Yes, it is recommended to disable SMB 2.0 in mixed OS environments if you are experiencing issues - I don't have any specific documentation to hand, but I have seen Sage KBs recommending this, for example.

So as long as you have Win 7 clients connecting to an XP machine then I would disable SMB 2.0 on any Win7 boxes.

Also, I wouldn't concern yourself too much with the percentage network utilisation figure - troubleshoot based on your application performance.
Great, thanks a lot for your help. I'm going to review with the customer later, and potentially roll out to the other two machines (currently still at 100Mb to preserve some stability). I'll keep you posted.
Why did you disable flow control ? In such a configuration, I would enable it. It would prevent the 1Gbps NICs from flooding the network at 1Gbps while the 100Mbps NICs cannot consume this flow...
Remember that you have to enable it on NICs and switches.
Also, upgrading the switches firmware is certainly a good idea.

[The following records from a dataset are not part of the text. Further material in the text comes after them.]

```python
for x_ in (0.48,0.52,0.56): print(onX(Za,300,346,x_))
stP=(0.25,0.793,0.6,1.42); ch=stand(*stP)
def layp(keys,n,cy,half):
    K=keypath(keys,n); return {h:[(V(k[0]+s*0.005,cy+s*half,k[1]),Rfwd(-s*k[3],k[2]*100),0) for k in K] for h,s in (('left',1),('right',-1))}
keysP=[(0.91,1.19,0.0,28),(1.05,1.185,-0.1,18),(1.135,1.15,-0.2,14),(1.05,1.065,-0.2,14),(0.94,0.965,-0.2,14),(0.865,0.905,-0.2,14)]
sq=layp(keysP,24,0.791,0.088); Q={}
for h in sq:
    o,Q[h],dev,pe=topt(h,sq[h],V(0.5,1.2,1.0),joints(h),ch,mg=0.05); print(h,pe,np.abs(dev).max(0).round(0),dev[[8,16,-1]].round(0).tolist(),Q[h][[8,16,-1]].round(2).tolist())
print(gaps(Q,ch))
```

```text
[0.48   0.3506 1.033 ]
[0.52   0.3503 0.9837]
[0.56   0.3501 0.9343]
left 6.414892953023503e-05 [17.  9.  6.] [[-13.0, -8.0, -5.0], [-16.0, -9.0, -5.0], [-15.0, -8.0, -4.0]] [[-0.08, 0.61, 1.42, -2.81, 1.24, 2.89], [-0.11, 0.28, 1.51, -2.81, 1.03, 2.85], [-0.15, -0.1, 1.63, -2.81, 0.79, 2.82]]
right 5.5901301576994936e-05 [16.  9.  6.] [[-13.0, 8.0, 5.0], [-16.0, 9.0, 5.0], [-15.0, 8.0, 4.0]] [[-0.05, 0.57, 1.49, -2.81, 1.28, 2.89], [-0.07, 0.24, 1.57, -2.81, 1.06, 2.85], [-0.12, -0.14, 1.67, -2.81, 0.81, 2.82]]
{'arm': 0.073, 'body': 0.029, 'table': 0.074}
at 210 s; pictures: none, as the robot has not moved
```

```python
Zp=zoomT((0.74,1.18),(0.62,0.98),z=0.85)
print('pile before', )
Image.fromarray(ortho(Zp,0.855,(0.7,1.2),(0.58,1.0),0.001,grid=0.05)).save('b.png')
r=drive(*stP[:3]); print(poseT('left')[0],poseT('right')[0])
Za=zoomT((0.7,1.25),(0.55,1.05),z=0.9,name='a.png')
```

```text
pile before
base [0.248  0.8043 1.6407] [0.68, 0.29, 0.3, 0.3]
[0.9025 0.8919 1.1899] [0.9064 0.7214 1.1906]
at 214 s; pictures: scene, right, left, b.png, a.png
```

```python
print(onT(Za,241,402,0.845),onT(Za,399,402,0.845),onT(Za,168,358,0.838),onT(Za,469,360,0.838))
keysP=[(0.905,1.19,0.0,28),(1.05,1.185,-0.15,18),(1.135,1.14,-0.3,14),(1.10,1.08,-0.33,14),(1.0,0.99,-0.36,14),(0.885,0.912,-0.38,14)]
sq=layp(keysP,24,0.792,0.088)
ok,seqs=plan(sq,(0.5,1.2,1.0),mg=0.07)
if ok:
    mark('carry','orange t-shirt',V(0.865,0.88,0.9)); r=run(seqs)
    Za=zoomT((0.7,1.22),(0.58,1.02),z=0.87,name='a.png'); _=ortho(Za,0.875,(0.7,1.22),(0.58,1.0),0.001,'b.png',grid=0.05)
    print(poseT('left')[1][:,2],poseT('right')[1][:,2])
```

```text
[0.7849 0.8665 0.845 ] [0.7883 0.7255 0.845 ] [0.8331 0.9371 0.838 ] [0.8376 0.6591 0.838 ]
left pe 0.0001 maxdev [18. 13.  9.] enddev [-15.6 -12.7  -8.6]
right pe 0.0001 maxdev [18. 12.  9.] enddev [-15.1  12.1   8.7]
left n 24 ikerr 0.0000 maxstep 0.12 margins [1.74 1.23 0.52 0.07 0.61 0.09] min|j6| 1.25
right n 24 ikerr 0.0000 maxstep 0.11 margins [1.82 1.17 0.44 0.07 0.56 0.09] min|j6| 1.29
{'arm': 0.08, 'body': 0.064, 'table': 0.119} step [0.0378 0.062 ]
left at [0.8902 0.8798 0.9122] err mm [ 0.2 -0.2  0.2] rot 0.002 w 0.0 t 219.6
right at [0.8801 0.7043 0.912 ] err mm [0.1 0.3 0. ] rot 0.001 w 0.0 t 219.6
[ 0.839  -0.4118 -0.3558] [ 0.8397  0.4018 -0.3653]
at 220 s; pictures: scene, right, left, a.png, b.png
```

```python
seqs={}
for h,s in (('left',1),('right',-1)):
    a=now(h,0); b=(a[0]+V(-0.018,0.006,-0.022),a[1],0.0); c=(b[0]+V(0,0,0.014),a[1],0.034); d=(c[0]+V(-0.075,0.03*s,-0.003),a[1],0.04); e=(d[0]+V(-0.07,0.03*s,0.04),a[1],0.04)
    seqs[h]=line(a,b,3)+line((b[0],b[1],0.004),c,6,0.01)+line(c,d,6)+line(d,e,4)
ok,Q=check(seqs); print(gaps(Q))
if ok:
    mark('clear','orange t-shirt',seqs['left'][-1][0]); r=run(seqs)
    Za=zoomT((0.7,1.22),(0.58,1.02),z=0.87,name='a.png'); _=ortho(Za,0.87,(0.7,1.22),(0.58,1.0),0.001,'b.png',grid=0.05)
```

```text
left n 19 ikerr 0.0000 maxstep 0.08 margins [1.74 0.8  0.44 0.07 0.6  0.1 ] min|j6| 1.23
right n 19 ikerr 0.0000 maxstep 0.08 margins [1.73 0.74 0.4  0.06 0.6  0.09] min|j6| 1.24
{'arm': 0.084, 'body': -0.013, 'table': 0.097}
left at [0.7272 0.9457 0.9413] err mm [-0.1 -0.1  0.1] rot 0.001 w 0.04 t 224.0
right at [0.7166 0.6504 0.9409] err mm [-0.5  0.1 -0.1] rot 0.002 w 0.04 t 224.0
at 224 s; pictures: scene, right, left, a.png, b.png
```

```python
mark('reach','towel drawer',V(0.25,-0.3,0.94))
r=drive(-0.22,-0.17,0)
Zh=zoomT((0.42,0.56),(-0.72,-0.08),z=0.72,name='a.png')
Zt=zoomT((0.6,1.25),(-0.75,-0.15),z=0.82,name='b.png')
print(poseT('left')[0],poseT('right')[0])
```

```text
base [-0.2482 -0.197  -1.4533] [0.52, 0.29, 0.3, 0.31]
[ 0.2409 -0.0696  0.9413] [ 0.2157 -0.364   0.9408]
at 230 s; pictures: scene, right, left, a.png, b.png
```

And yes, I have seen such issues that were always resolved by... enabling flow control !
Hi Vivigatt,
Flow control is enabled, both at the switch and the NICs, and the router/switch firmware are both current.
I only tested with flow control disabled as I'd seen it suggested elsewhere as a possible fix; but I undid the change after testing.
So far so good anyway; customer confirms the test box has been operating nicely with SMB2 disabled. Assuming the other two do, it's looking good.
Andy.
Looking good so far. Thanks a lot for your help all!